Aumento em 2025, mas perspectiva de longo prazo estável
Em 2025, o número de contêineres perdidos no mar registrou um aumento, atingindo a marca de 1.478 unidades. Este valor é superior aos 576 contêineres perdidos em 2024. Apesar do crescimento, é fundamental contextualizar que essa quantidade representa uma parcela ínfima do volume total transportado. De um total de aproximadamente 280 milhões de contêineres movimentados globalmente, as perdas corresponderam a apenas 0,0005%.
O WSC esclarece que o aumento em 2025 foi impulsionado principalmente por um único incidente de grande porte, responsável por 640 contêineres, ou cerca de 43% do total. Isso sugere que, embora o número absoluto tenha subido, não houve uma deterioração generalizada da segurança. A tendência de longo prazo permanece estável, com o WSC destacando que as perdas continuam sendo raras em comparação com a escala do comércio global. O pico histórico foi em 2013, com 5.578 contêineres, enquanto 2023 registrou o menor número, com apenas 221 perdas.
Um ponto positivo é o recorde de 128 contêineres recuperados em 2025, o maior número já registrado pela pesquisa. Este resultado reflete uma coordenação mais eficiente entre armadores e autoridades costeiras após incidentes.
Causas e fatores de risco
As condições climáticas severas continuam sendo uma das principais causas das perdas de contêineres.
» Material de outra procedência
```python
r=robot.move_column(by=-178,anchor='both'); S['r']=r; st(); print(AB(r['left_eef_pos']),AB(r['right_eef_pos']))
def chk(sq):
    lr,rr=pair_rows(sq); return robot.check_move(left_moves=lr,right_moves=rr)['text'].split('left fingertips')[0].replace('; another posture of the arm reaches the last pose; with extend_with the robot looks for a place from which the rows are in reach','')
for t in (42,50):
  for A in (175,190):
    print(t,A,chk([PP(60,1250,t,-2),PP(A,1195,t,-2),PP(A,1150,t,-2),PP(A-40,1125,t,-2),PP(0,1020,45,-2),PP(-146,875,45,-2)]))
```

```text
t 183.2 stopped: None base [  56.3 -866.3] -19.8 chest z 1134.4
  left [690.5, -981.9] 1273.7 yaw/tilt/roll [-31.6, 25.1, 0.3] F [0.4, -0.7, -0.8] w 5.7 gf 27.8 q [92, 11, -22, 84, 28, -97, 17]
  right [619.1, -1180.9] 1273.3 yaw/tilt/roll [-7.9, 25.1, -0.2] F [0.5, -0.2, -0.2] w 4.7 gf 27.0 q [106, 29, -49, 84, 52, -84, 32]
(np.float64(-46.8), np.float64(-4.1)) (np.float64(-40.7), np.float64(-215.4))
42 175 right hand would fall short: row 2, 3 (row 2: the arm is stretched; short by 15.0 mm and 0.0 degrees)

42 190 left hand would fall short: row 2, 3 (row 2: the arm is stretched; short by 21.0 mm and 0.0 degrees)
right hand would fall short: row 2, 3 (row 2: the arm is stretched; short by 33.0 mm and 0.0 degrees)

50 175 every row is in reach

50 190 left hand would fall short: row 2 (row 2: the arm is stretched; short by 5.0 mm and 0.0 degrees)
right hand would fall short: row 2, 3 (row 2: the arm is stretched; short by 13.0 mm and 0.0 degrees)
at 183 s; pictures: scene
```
O relatório de 2025 aponta para temperaturas oceânicas acima da média, padrões climáticos mais imprevisíveis e condições operacionais desafiadoras em rotas críticas como o Atlântico Norte e o Pacífico Norte.
Além do clima, fatores operacionais também contribuem significativamente. Deslocamento de cargas, colapso de pilhas de contêineres, encalhes, incêndios e perdas de embarcações são incidentes que, muitas vezes, são desencadeados por mau tempo.
Para portos, armadores e proprietários de cargas, a importância da correta declaração da carga, da adequada estufagem dos contêineres, do planejamento da estivagem e da correta amarração das unidades é reforçada. Cargas declaradas incorretamente, acondicionamento inadequado e informações imprecisas sobre peso podem aumentar drasticamente o risco de acidentes.
O problema é amplificado pelo contínuo aumento do tamanho dos navios porta-contêineres, que transportam volumes cada vez maiores em rotas de longa distância. Um único incidente pode, assim, envolver centenas de contêineres e gerar impactos operacionais, ambientais e securitários em diversas etapas da cadeia logística.
Novas regras de notificação SOLAS 2026
Uma mudança regulatória significativa entrou em vigor em 1º de janeiro de 2026. Alterações na Convenção SOLAS (Safety of Life at Sea) passaram a exigir a notificação obrigatória de contêineres perdidos no mar ou avistados à deriva. As novas regras determinam que operadores de embarcações e Estados de bandeira comuniquem as perdas de contêineres à Organização Marítima Internacional (IMO).
O WSC acredita que este novo sistema melhorará a qualidade dos dados, apoiará respostas mais rápidas das autoridades costeiras e aumentará a segurança da navegação. O conselho continuará publicando seu relatório anual em paralelo ao novo sistema de notificações da IMO, garantindo transparência e permitindo comparações históricas.
Implicações e o caminho a seguir
Embora as perdas de contêineres sejam estatisticamente limitadas, os riscos operacionais que as provocam exigem atenção constante da indústria. A volatilidade climática, a integridade das cargas, o transporte de mercadorias perigosas e a segurança das embarcações permanecem como temas centrais para armadores, terminais, embarcadores e órgãos reguladores.
A colaboração entre todas as partes interessadas é crucial para aprimorar as práticas de segurança, investir em tecnologias de monitoramento e resposta, e garantir a sustentabilidade do transporte marítimo. A conscientização e a conformidade com as novas regulamentações são passos fundamentais para um futuro mais seguro e eficiente no comércio global.